Peat Smoke and Spirit - Andrew Jefford

Andrew Jefford's thoroughly enjoyable Peat Smoke and Spirit - A Portrait of Islay and Its Whiskies is one of those wonderfully Reithian books that you come across every now and again - it really does inform and entertain, in a way that someone like (for example) Bill Bryson never quite does. Don't get me wrong, I like the hirsute emigré's books just fine, but they sometimes feel a little whimsical to me. Nothing wrong with a bit of whimsy, but it's nice to balance it out with a bit of brain food now and again.

The book is thoughtfully arranged as a timeline history of Islay (pronounced "eye-luh", as I'm sure you know by now), interwoven with seven glasses of fine single malt, one from each distillery. In truly democratic style, the distilleries are approached alphabetically, rather than geographically, but the geographic peculiarities of the island are addressed, both generally, in terms of its unique geology, and specifically, by walking the water supply of each distillery from its source to the stills themselves. The fact that a couple of the water courses had decomposing animals in them has made me eye my drinks cabinet with unusual suspicion, although repeated samplings have produced no ill effects.

The history of Islay, although I'm no expert, seems thoroughly researched, and is engaging and, at times, amusing. One of my favourite characters, Talbot Clifton, is a figure so improbable as to have been lifted from Ripping Yarn. Becoming a laird of Islay in 1922, on purchase of the Kidalton Estate, he embarked on a series of ill-conceived adventures across the globe, discovering new species of mammal, and then shooting and eating them. Fantastically, he and his companions also ate mammoth excavated from the permafrost. For someone who was clearly a lousy, ill-prepared explorer, he certainly got up to some adventures.

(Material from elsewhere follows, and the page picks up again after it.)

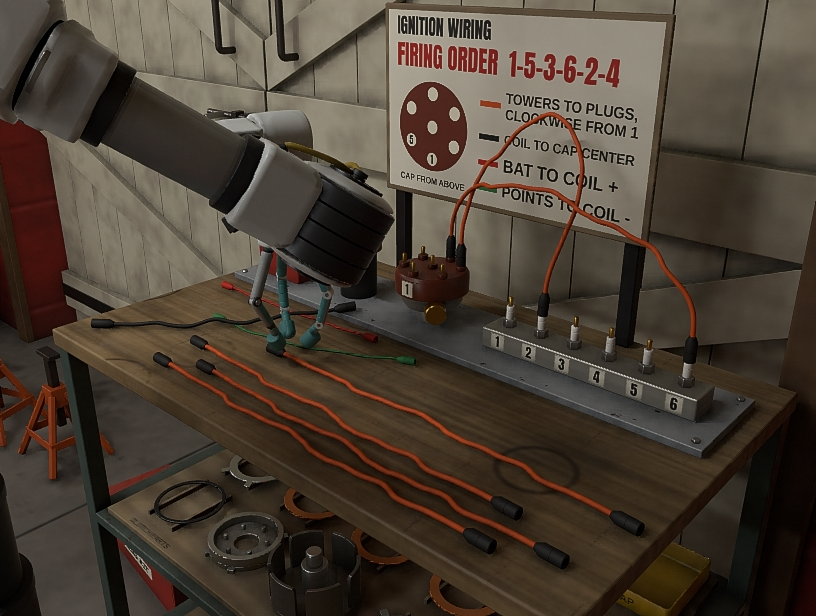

The sections on the distilleries and the tasting notes too are thorough and sensible, devoting more space to the easily available expressions, and briefly hinting at the glories of casks that you and I will only ever read about. If the notes, and the tone of the prose in general, sometimes gets a little flowery, then this serves only to reinforce the romantic notions of life on Islay. Should you get too carried away, however, then there is always a pithy reminder of the toughness of life there; farming on the island is described as being akin to standing under a cold shower, tearing up fifty pound notes.

Thanks to Leeanne for buying me the book, and to Mr. Jefford for writing it. Two thumbs up.